It probably shouldn’t be surprising that a writer of Anna Funder’s calibre can experience a crisis of confidence. A blank page is, after all, a blank page, and it doesn’t matter how many awards or accolades you’ve received, which in her case is many.

Still, Funder affirms you’re only as good as the last page you wrote. “It doesn’t make the writing any easier,” she says of the Miles Franklin award she won in June for her recent novel All That I Am. “When you face the page, you face the page, it’s just you, it’s not you with all your medals on.

“I’m hoping (the award) will give me a little more confidence than I’ve had in the past because a lot of writing is a kind of confidence trick, where you are batting down the more self-editing and anxious elements of your personality in order to be able to trust that what you are making is going to be OK. And maybe an award like this gives me a weapon against these anxieties that sit on my shoulder.

“I’ve had very big troughs. Writing, like anything, and particularly creative things, there is an element where you’re the boxer but you’re also the trainer. There’s no crew.”

I meet Funder in a café below The Olsen Hotel in South Yarra. She’s got a huge day of commitments – signings, appearances, interviews – but over coffee she is gracious enough to share not only her deeply held writer’s insecurities but also provide an insight into the life of a working mother.

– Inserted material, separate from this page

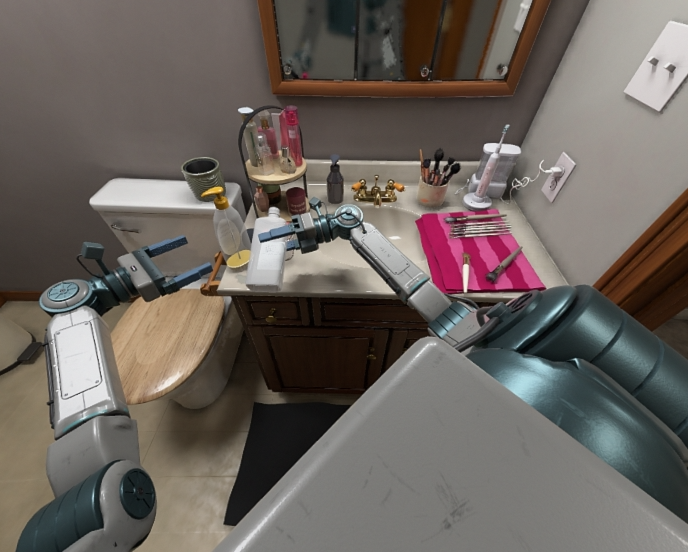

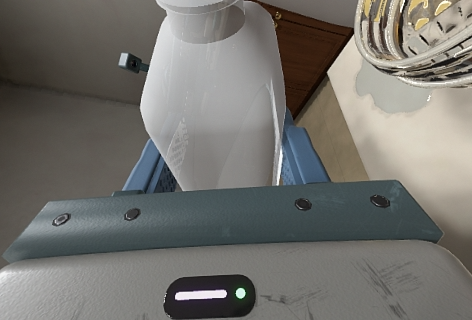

Funder is now living in Brooklyn, New York, with her husband, an architect, and her three young children. She is briefly in Melbourne, her home town, to appear at a literary event and to discuss winning the Miles Franklin. “I was in a tiny room in a really brutalist student dormitory at Norwich (in Britain), there for quite an amazing writers’ gathering,” she says about the phone call from her publisher. “It was quite exciting and surreal as well, being by myself in this tiny room.”

That moment took years to achieve. Funder talks about the “troughs” a writer experiences. “I don’t want to exaggerate them,” she says. “It took five years to write this book. I felt I was right out on a limb with it, out on a tightrope. I didn’t know how far the rope was going and whether I would get to the other side. It was a case of ‘Don’t look down’ a lot of the time.

“I’ve got three small kids and a very patient, kind, clever husband. But to do that to your family, to take those risks, to say ‘OK, we’re going to survive on one income’ – which is fine, good income – but if it fails what have I done to everybody? It was a gamble.”

Funder has two daughters, 10 and seven, and a son, three.

“Like all working mothers, you can only sit in one chair at the one time,” she says. “You are either looking after your children or somebody else is looking after your children. We organise the best possible childcare. We’ve always been in cities without family. It’s a juggle, but on the other hand it’s a very nice thing. I can control my time. A lot of working parents can’t and they have to go off at a particular time … And they’re under all sorts of pressures that I wasn’t under.”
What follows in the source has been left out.